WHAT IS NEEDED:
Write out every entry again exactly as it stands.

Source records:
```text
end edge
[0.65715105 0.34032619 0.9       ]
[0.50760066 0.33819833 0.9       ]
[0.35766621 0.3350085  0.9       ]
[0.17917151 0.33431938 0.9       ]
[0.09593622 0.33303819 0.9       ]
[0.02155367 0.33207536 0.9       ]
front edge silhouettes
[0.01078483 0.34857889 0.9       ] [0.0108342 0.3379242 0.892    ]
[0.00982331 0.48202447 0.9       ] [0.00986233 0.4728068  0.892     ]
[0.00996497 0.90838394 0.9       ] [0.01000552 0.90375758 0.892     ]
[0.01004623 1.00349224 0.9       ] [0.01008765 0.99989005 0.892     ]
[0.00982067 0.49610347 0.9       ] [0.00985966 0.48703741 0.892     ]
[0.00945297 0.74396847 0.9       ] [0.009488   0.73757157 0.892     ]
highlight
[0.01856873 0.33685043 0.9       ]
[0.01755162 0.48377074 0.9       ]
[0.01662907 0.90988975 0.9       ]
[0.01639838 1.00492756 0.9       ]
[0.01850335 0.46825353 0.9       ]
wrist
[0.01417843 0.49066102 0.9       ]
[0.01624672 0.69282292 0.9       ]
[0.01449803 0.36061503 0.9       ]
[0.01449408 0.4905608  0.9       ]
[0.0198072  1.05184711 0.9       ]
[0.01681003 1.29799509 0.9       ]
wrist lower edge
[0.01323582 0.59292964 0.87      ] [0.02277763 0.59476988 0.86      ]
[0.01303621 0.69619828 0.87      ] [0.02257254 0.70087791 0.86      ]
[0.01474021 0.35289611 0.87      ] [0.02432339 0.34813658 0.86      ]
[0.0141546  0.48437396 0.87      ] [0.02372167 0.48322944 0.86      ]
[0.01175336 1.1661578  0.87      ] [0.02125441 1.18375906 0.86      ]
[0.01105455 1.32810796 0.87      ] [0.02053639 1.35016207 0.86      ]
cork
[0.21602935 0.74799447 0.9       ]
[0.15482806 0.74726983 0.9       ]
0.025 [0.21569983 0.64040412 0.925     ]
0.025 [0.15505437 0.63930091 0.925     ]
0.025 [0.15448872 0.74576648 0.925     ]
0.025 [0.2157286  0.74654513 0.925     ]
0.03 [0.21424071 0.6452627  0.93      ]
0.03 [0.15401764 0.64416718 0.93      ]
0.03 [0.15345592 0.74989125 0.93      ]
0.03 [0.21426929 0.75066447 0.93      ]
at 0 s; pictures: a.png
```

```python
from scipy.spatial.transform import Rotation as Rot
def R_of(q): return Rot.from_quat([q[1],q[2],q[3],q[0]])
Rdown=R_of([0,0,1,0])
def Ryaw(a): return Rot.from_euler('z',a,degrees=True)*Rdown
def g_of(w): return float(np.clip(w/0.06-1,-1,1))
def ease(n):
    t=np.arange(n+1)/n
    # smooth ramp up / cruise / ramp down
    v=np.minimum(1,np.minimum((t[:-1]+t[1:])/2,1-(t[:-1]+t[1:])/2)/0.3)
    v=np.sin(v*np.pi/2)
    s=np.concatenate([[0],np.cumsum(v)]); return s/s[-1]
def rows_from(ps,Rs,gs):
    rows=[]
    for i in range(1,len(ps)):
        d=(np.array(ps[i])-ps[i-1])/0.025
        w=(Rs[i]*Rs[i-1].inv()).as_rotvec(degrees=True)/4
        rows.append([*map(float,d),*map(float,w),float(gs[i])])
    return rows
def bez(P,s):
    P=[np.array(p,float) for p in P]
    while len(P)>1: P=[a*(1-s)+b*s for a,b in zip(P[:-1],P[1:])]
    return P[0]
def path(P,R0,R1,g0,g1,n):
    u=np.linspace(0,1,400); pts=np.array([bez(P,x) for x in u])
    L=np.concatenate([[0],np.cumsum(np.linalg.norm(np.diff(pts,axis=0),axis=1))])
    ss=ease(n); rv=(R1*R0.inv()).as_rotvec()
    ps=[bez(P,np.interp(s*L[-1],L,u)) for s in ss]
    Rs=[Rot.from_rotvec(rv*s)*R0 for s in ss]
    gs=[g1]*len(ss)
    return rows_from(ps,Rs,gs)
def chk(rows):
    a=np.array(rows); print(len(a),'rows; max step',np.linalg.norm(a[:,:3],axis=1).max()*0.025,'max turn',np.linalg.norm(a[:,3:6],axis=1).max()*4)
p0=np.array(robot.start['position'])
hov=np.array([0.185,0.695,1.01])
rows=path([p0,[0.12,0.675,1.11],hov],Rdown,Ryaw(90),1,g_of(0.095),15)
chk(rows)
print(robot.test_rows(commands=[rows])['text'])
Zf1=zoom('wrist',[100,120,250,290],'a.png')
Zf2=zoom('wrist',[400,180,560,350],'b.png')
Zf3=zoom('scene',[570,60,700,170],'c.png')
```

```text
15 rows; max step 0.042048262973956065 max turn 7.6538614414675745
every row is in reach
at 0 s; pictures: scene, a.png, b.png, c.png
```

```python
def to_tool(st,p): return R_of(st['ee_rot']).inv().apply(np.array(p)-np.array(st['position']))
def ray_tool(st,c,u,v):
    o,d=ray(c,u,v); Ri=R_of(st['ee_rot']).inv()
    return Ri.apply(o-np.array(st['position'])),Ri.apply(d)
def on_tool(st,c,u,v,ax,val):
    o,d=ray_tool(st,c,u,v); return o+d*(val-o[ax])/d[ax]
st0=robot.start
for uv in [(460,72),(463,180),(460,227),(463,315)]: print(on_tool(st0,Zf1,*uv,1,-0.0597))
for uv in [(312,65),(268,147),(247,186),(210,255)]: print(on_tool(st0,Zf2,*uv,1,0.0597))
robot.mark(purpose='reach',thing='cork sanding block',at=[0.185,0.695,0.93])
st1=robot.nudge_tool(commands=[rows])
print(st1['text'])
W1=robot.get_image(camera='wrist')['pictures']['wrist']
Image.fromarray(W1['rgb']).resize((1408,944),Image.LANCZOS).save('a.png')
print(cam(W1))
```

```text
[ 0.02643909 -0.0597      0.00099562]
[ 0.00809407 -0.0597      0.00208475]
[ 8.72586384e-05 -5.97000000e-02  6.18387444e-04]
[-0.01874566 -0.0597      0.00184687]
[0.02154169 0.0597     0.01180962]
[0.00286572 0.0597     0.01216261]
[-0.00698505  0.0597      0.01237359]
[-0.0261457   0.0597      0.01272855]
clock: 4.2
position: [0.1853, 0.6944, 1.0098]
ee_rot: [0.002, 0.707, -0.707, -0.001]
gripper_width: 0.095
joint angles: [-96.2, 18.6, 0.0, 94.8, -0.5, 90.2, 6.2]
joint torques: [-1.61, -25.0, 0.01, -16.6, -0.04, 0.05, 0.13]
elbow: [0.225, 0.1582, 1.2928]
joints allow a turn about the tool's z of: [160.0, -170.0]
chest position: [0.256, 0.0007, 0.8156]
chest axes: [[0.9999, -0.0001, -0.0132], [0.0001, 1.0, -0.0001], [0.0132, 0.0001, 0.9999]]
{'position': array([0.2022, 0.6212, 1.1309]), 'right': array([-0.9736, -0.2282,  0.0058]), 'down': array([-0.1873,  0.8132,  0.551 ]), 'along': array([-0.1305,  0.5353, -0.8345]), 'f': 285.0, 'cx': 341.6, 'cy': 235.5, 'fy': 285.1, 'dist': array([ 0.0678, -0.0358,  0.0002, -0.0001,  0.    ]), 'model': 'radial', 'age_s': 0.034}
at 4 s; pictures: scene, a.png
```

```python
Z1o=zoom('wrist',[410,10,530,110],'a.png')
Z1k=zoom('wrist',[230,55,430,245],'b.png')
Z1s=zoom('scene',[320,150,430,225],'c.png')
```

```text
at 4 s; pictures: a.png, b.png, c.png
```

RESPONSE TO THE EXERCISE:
```text
end edge
[0.65715105 0.34032619 0.9       ]
[0.50760066 0.33819833 0.9       ]
[0.35766621 0.3350085  0.9       ]
[0.17917151 0.33431938 0.9       ]
[0.09593622 0.33303819 0.9       ]
[0.02155367 0.33207536 0.9       ]
front edge silhouettes
[0.01078483 0.34857889 0.9       ] [0.0108342 0.3379242 0.892    ]
[0.00982331 0.48202447 0.9       ] [0.00986233 0.4728068  0.892     ]
[0.00996497 0.90838394 0.9       ] [0.01000552 0.90375758 0.892     ]
[0.01004623 1.00349224 0.9       ] [0.01008765 0.99989005 0.892     ]
[0.00982067 0.49610347 0.9       ] [0.00985966 0.48703741 0.892     ]
[0.00945297 0.74396847 0.9       ] [0.009488   0.73757157 0.892     ]
highlight
[0.01856873 0.33685043 0.9       ]
[0.01755162 0.48377074 0.9       ]
[0.01662907 0.90988975 0.9       ]
[0.01639838 1.00492756 0.9       ]
[0.01850335 0.46825353 0.9       ]
wrist
[0.01417843 0.49066102 0.9       ]
[0.01624672 0.69282292 0.9       ]
[0.01449803 0.36061503 0.9       ]
[0.01449408 0.4905608  0.9       ]
[0.0198072  1.05184711 0.9       ]
[0.01681003 1.29799509 0.9       ]
wrist lower edge
[0.01323582 0.59292964 0.87      ] [0.02277763 0.59476988 0.86      ]
[0.01303621 0.69619828 0.87      ] [0.02257254 0.70087791 0.86      ]
[0.01474021 0.35289611 0.87      ] [0.02432339 0.34813658 0.86      ]
[0.0141546  0.48437396 0.87      ] [0.02372167 0.48322944 0.86      ]
[0.01175336 1.1661578  0.87      ] [0.02125441 1.18375906 0.86      ]
[0.01105455 1.32810796 0.87      ] [0.02053639 1.35016207 0.86      ]
cork
[0.21602935 0.74799447 0.9       ]
[0.15482806 0.74726983 0.9       ]
0.025 [0.21569983 0.64040412 0.925     ]
0.025 [0.15505437 0.63930091 0.925     ]
0.025 [0.15448872 0.74576648 0.925     ]
0.025 [0.2157286  0.74654513 0.925     ]
0.03 [0.21424071 0.6452627  0.93      ]
0.03 [0.15401764 0.64416718 0.93      ]
0.03 [0.15345592 0.74989125 0.93      ]
0.03 [0.21426929 0.75066447 0.93      ]
at 0 s; pictures: a.png
```

```python
from scipy.spatial.transform import Rotation as Rot
def R_of(q): return Rot.from_quat([q[1],q[2],q[3],q[0]])
Rdown=R_of([0,0,1,0])
def Ryaw(a): return Rot.from_euler('z',a,degrees=True)*Rdown
def g_of(w): return float(np.clip(w/0.06-1,-1,1))
def ease(n):
    t=np.arange(n+1)/n
    # smooth ramp up / cruise / ramp down
    v=np.minimum(1,np.minimum((t[:-1]+t[1:])/2,1-(t[:-1]+t[1:])/2)/0.3)
    v=np.sin(v*np.pi/2)
    s=np.concatenate([[0],np.cumsum(v)]); return s/s[-1]
def rows_from(ps,Rs,gs):
    rows=[]
    for i in range(1,len(ps)):
        d=(np.array(ps[i])-ps[i-1])/0.025
        w=(Rs[i]*Rs[i-1].inv()).as_rotvec(degrees=True)/4
        rows.append([*map(float,d),*map(float,w),float(gs[i])])
    return rows
def bez(P,s):
    P=[np.array(p,float) for p in P]
    while len(P)>1: P=[a*(1-s)+b*s for a,b in zip(P[:-1],P[1:])]
    return P[0]
def path(P,R0,R1,g0,g1,n):
    u=np.linspace(0,1,400); pts=np.array([bez(P,x) for x in u])
    L=np.concatenate([[0],np.cumsum(np.linalg.norm(np.diff(pts,axis=0),axis=1))])
    ss=ease(n); rv=(R1*R0.inv()).as_rotvec()
    ps=[bez(P,np.interp(s*L[-1],L,u)) for s in ss]
    Rs=[Rot.from_rotvec(rv*s)*R0 for s in ss]
    gs=[g1]*len(ss)
    return rows_from(ps,Rs,gs)
def chk(rows):
    a=np.array(rows); print(len(a),'rows; max step',np.linalg.norm(a[:,:3],axis=1).max()*0.025,'max turn',np.linalg.norm(a[:,3:6],axis=1).max()*4)
p0=np.array(robot.start['position'])
hov=np.array([0.185,0.695,1.01])
rows=path([p0,[0.12,0.675,1.11],hov],Rdown,Ryaw(90),1,g_of(0.095),15)
chk(rows)
print(robot.test_rows(commands=[rows])['text'])
Zf1=zoom('wrist',[100,120,250,290],'a.png')
Zf2=zoom('wrist',[400,180,560,350],'b.png')
Zf3=zoom('scene',[570,60,700,170],'c.png')
```

```text
15 rows; max step 0.042048262973956065 max turn 7.6538614414675745
every row is in reach
at 0 s; pictures: scene, a.png, b.png, c.png
```

```python
def to_tool(st,p): return R_of(st['ee_rot']).inv().apply(np.array(p)-np.array(st['position']))
def ray_tool(st,c,u,v):
    o,d=ray(c,u,v); Ri=R_of(st['ee_rot']).inv()
    return Ri.apply(o-np.array(st['position'])),Ri.apply(d)
def on_tool(st,c,u,v,ax,val):
    o,d=ray_tool(st,c,u,v); return o+d*(val-o[ax])/d[ax]
st0=robot.start
for uv in [(460,72),(463,180),(460,227),(463,315)]: print(on_tool(st0,Zf1,*uv,1,-0.0597))
for uv in [(312,65),(268,147),(247,186),(210,255)]: print(on_tool(st0,Zf2,*uv,1,0.0597))
robot.mark(purpose='reach',thing='cork sanding block',at=[0.185,0.695,0.93])
st1=robot.nudge_tool(commands=[rows])
print(st1['text'])
W1=robot.get_image(camera='wrist')['pictures']['wrist']
Image.fromarray(W1['rgb']).resize((1408,944),Image.LANCZOS).save('a.png')
print(cam(W1))
```

```text
[ 0.02643909 -0.0597      0.00099562]
[ 0.00809407 -0.0597      0.00208475]
[ 8.72586384e-05 -5.97000000e-02  6.18387444e-04]
[-0.01874566 -0.0597      0.00184687]
[0.02154169 0.0597     0.01180962]
[0.00286572 0.0597     0.01216261]
[-0.00698505  0.0597      0.01237359]
[-0.0261457   0.0597      0.01272855]
clock: 4.2
position: [0.1853, 0.6944, 1.0098]
ee_rot: [0.002, 0.707, -0.707, -0.001]
gripper_width: 0.095
joint angles: [-96.2, 18.6, 0.0, 94.8, -0.5, 90.2, 6.2]
joint torques: [-1.61, -25.0, 0.01, -16.6, -0.04, 0.05, 0.13]
elbow: [0.225, 0.1582, 1.2928]
joints allow a turn about the tool's z of: [160.0, -170.0]
chest position: [0.256, 0.0007, 0.8156]
chest axes: [[0.9999, -0.0001, -0.0132], [0.0001, 1.0, -0.0001], [0.0132, 0.0001, 0.9999]]
{'position': array([0.2022, 0.6212, 1.1309]), 'right': array([-0.9736, -0.2282,  0.0058]), 'down': array([-0.1873,  0.8132,  0.551 ]), 'along': array([-0.1305,  0.5353, -0.8345]), 'f': 285.0, 'cx': 341.6, 'cy': 235.5, 'fy': 285.1, 'dist': array([ 0.0678, -0.0358,  0.0002, -0.0001,  0.    ]), 'model': 'radial', 'age_s': 0.034}
at 4 s; pictures: scene, a.png
```

```python
Z1o=zoom('wrist',[410,10,530,110],'a.png')
Z1k=zoom('wrist',[230,55,430,245],'b.png')
Z1s=zoom('scene',[320,150,430,225],'c.png')
```

```text
at 4 s; pictures: a.png, b.png, c.png
```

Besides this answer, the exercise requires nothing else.